【新唐人2011年3月12日訊】 發生在11日下午日本稱為“國難”的大地震,至今死傷人數不斷攀升。地震引發的海嘯撲向岩手縣釜石市,淹沒房屋、車輛、道路。(畫面是電視臺英語報導)
Video footage filmed on Friday (March 11) showed the moment a tsunami hit the coastal city of Kamaishi.
The dramatic video, shot by local television broadcaster NHK, shows water ripping through the streets of Kamaishi sweeping away boats, cars and houses.
The tsunami that hit northeastern Japan followed an 8.9 magnitude earthquake.
A tsunami is not a single wave, but a series of waves. They can travel across the ocean at speeds of up to 1,000 km (620 miles) an hour, the speed of a jet aircraft.

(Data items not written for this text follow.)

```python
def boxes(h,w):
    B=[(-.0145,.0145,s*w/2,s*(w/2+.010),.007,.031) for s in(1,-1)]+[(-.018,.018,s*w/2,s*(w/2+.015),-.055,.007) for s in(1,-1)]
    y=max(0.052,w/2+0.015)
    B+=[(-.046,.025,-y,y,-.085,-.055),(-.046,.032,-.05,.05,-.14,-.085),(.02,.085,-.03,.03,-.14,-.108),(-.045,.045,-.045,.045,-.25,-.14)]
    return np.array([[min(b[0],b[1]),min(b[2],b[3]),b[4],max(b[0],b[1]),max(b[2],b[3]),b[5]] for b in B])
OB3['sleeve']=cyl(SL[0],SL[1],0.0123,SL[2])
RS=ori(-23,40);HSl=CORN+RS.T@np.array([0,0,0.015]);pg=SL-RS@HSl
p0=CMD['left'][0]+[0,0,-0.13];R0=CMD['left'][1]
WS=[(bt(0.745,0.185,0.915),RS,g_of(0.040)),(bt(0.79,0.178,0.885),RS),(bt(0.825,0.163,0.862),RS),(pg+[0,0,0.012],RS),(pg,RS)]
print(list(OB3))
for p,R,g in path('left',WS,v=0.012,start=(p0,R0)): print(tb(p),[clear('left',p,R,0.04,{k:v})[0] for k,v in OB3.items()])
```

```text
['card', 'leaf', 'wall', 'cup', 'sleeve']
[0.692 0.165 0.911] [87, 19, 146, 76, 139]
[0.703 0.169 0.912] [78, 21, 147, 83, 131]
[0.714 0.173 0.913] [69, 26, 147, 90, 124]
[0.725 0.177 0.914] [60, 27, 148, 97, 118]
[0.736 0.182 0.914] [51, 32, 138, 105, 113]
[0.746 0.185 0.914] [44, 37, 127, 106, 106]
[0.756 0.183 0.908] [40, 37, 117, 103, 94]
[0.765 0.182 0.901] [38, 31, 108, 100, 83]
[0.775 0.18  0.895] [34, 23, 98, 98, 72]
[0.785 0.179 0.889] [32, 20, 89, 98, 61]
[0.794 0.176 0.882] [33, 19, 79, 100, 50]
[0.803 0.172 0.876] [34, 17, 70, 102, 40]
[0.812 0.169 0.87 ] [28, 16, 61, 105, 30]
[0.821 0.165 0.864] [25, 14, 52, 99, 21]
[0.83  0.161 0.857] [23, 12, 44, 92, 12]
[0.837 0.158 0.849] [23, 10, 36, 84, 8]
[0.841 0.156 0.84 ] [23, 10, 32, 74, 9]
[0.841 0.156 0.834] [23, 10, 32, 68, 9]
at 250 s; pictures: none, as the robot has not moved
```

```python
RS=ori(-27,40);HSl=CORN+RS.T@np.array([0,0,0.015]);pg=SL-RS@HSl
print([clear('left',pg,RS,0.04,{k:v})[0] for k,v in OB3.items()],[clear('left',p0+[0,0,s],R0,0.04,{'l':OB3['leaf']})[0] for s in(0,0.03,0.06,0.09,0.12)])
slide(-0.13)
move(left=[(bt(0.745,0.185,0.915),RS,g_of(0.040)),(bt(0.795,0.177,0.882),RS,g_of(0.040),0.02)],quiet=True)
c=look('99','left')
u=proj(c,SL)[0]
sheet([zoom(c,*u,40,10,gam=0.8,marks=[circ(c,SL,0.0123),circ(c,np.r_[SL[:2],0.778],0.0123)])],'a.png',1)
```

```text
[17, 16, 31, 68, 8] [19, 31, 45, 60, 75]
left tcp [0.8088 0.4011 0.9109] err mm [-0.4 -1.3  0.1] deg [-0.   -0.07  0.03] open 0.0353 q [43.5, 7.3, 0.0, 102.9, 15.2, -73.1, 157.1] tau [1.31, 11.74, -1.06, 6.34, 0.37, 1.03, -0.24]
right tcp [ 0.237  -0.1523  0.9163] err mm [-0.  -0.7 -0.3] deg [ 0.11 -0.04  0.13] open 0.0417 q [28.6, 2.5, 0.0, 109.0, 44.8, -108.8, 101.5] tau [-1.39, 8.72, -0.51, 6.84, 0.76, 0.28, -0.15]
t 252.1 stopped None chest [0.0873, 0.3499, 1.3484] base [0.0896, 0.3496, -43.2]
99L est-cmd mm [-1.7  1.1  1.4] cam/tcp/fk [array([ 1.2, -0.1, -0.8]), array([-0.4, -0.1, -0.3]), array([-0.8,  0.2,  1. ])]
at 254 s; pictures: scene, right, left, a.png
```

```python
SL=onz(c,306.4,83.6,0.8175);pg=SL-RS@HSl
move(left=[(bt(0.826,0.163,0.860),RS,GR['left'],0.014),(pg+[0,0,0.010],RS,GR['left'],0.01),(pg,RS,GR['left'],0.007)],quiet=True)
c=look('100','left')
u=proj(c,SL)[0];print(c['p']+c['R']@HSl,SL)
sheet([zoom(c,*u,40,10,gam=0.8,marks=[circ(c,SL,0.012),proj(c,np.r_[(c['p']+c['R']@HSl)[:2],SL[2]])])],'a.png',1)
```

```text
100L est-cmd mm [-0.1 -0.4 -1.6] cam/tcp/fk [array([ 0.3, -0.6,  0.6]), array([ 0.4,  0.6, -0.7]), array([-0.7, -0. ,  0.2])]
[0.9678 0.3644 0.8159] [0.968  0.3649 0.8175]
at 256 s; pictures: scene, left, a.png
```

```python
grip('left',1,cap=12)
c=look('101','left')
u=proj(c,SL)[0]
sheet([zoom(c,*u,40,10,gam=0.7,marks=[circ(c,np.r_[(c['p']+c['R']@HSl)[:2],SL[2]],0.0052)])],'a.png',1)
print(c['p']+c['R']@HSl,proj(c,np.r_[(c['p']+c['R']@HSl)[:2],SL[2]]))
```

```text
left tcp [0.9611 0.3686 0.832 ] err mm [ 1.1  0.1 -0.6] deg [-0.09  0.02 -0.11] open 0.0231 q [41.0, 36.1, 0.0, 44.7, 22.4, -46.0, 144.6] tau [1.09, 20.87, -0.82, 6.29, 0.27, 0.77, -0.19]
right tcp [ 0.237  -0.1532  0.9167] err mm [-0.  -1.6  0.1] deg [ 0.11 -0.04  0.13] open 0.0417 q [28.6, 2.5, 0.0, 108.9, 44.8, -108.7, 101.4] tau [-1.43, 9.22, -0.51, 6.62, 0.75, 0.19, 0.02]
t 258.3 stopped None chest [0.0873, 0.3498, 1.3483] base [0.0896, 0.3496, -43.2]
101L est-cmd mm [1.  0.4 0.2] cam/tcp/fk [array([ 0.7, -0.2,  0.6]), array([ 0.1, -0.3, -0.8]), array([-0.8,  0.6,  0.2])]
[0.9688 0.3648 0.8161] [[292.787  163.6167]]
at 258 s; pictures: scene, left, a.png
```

The destructive force of a tsunami comes not from the height of the wave, but from the volume of water moving. It is as if the ocean floods the coast, smashing everything in its path, and then just as quickly recedes. Many people who survive the initial wave impact are washed out to sea as the tsunami recedes.
Japan on Saturday (March 12) scaled back its tsunami warning for much of the country, apart from a stretch of Pacific coastline closest to the quake’s epicenter.
The unfolding natural disaster, which includes a nuclear crisis after an explosion at a nuclear plant in Fukushima prefecture, has prompted offers of search and rescue from nearly 50 countries.
Radiation leaked from an unstable Japanese nuclear reactor north of Tokyo on Saturday, the government said, after an explosion blew the roof off the facility.
The developments raised fears of a disastrous meltdown at the 40-year-old Daiichi 1 reactor plant.
Local media said the death toll was at least 1,300, most of whom appeared to have drowned in churning waters.
The earthquake was the fifth most powerful to hit the world in the past century. It surpassed the Great Kanto quake of Sept. 1, 1923, which had a magnitude of 7.9 and killed more than 140,000 people in the Tokyo area.